夜風湊近未歡,舉止親暱:「我查過,你根本沒有男朋友。」
「你調查我?」未歡輕蹙眉頭,直直問道:「你喜歡我?」
「豈止,是愛。」
「為什麼?」
夜風不假思索:「因為你很美。」
未歡愣了一會,撲哧一聲笑出聲來。
「這是實話,如果你不美,我根本不會注意到你。」夜風也笑:「該不會你想聽我說我愛的是你的內在吧。」
「不,我相信,你很誠實。」未歡記得以前有個才認識的男生跑來對自己說:「我喜歡你,因為你是個很有思想的女孩。」但當時他們對話絕不超過三句,天知道他從何看出她的思想。男人總是不肯輕易承認自己愛女人,是因為愛她們的肉體外貌。其實何必,食色性也,遮遮掩掩,弄些堂而皇之的理由,反而顯得猥瑣。
「那,和我在一起應該不會太難過吧。」夜風伸過手來撫摸粘貼在未歡雪白頸項上那捋濕發。
未歡卻閃身躲過,退開一步,防備地看著他:「可我已經有了喜歡的人。」
「那他就危險了。」夜風狹長的眼裡流轉著風情,像是在調笑,但未歡卻感覺到一陣難受。就像身上濕漉漉的泳衣,緊緊包裹著她的身體,緊窒異常。
「我要走了。」未歡邊說邊轉身。
夜風卻抓住她的手臂,輕輕地便將未歡扯回。他一手摟住她的腰,一手固定住她的頭,快速地吻了下去。

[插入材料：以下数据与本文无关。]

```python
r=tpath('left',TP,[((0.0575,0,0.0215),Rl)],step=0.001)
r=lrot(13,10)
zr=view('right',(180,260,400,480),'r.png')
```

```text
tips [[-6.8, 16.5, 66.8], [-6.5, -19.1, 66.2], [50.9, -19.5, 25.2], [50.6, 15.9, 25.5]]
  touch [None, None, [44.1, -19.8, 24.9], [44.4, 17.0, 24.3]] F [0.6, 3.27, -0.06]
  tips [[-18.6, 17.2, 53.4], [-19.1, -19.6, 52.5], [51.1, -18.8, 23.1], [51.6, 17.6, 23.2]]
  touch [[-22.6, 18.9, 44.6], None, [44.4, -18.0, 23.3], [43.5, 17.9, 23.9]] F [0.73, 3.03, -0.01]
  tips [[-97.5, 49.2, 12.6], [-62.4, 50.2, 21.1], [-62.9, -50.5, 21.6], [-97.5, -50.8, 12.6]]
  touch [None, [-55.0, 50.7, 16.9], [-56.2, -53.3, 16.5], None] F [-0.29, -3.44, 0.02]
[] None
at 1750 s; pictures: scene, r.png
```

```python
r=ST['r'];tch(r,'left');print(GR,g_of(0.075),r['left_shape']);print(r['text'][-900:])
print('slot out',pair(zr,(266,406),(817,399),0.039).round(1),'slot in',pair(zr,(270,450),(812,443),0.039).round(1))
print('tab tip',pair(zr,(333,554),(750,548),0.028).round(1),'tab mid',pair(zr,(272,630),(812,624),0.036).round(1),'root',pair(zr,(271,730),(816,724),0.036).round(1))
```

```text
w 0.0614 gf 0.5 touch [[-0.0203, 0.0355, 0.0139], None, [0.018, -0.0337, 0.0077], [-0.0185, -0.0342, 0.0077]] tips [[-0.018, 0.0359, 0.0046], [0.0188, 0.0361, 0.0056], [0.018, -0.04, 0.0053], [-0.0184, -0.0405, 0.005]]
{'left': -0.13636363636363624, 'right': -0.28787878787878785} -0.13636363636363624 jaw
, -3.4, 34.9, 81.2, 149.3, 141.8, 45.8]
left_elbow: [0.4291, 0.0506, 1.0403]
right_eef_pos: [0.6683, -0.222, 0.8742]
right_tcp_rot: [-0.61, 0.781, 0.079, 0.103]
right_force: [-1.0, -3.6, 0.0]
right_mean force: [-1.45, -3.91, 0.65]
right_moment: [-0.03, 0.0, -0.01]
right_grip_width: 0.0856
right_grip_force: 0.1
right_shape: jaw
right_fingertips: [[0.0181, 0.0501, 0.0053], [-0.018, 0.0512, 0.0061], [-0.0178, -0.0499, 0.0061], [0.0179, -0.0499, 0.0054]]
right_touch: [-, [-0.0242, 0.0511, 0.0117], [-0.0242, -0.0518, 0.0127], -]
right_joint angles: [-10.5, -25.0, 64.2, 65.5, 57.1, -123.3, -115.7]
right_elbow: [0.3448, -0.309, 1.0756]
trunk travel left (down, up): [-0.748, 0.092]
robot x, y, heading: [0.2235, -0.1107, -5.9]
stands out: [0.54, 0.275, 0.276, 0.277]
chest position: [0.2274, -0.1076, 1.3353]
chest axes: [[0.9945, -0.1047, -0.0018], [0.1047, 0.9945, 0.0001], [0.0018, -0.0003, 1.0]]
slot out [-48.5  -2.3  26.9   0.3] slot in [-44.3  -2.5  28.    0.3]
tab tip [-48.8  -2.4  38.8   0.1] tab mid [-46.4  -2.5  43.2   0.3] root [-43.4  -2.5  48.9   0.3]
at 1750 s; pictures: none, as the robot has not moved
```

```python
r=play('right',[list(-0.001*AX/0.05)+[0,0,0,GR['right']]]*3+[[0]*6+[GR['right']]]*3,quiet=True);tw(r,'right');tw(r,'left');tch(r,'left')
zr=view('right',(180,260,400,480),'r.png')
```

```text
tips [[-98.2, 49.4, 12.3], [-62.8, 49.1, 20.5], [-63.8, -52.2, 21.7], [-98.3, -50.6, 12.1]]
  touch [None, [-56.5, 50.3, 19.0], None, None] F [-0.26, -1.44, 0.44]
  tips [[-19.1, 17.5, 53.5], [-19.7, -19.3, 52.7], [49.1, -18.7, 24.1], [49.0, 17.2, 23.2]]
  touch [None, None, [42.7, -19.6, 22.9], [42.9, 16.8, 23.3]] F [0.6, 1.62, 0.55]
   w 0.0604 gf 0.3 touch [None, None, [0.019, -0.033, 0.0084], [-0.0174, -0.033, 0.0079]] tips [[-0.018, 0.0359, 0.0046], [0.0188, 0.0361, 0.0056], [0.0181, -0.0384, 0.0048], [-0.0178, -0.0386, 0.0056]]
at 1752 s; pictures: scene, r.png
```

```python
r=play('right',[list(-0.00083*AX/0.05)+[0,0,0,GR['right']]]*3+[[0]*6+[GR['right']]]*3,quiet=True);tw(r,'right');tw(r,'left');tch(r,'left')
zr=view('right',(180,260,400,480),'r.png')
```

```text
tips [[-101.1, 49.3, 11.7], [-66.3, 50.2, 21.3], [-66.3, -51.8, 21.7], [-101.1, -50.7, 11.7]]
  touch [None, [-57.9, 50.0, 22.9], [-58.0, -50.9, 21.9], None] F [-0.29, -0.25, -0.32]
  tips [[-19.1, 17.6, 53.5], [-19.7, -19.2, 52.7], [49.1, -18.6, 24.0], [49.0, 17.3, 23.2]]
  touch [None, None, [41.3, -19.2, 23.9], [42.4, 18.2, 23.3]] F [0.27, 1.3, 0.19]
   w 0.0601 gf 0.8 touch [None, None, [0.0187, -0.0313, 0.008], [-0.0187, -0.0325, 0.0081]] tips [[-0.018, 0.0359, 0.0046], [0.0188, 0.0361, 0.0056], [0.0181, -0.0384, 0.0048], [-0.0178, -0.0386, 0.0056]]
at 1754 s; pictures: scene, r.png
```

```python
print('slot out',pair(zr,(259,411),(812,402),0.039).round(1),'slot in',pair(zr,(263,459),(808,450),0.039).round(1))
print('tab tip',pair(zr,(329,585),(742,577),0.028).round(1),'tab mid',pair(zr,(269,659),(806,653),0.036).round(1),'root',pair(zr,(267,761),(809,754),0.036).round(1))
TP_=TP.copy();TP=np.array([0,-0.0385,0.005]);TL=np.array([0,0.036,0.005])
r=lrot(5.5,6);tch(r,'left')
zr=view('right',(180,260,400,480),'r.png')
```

四唇甫接,未歡身子頓時一顫,不知從哪來的力氣,她一把推開夜風,倏地舉手向他扇去。
夜風眼明手快,反手抓住那只素手,也不惱怒,只是邪邪地看著她。
「過分!」未歡憤極,用力抽回手。
「如果這就叫過分,那我今後還會做許多更過分的事。」夜風氣定神閒。
未歡瞪他一眼,也不再理會,轉身離去。
看著那抹倩影越走越遠,夜風用手撫摸著嘴唇,眼中笑意甚濃。
未歡窩著一肚子火,氣沖沖地返回家,看見客廳中的那名不速之客,更是氣憤難抑,當下便繞過他快步走上樓梯。
李逸致連忙跑上前攔住,一臉討好:「未歡,你回來了。」
未歡沉下臉:「你來幹什麼?」
李逸致陪著小心:「未歡,是不是我做錯事惹你不高興了,為什麼這些日子都不理我呢?你告訴我,我馬上改!」
未歡壓抑著怒火:「我們只是普通朋友,你不用為我改變什麼。」
「未歡,你怎麼說這種話呢,我們怎麼可能是普通朋友?」李逸致激動地大叫。
未歡哭笑不得:「李逸致,我們不過是一同吃了頓飯,請你不要胡說八道!」
李逸致眼中有種瘋狂的神色,他一把抓住未歡的雙臂:「不!你是愛我的,一定是有人逼你離開我,是誰!未歡,你不要怕,告訴我是誰?!」
「你瘋了!」未歡拚命想擺脫他,卻無濟於事。
李逸致傷心地說:「未歡,你變心了。」
未歡氣極攻心,冷冷說道:「對你,我沒有心,我死也不可能跟你在一起!」
這時,兩人正站在樓梯的最高一級。
未歡看見李逸致臉上有種詭異的平靜,接著她聽見一句很輕的話語:「那你就死吧。」
未歡弄不清是怎麼回事,只覺得一陣天旋地轉,伴隨著傭人陳媽的尖叫聲,眼前的景物在不斷地晃動扭曲變形。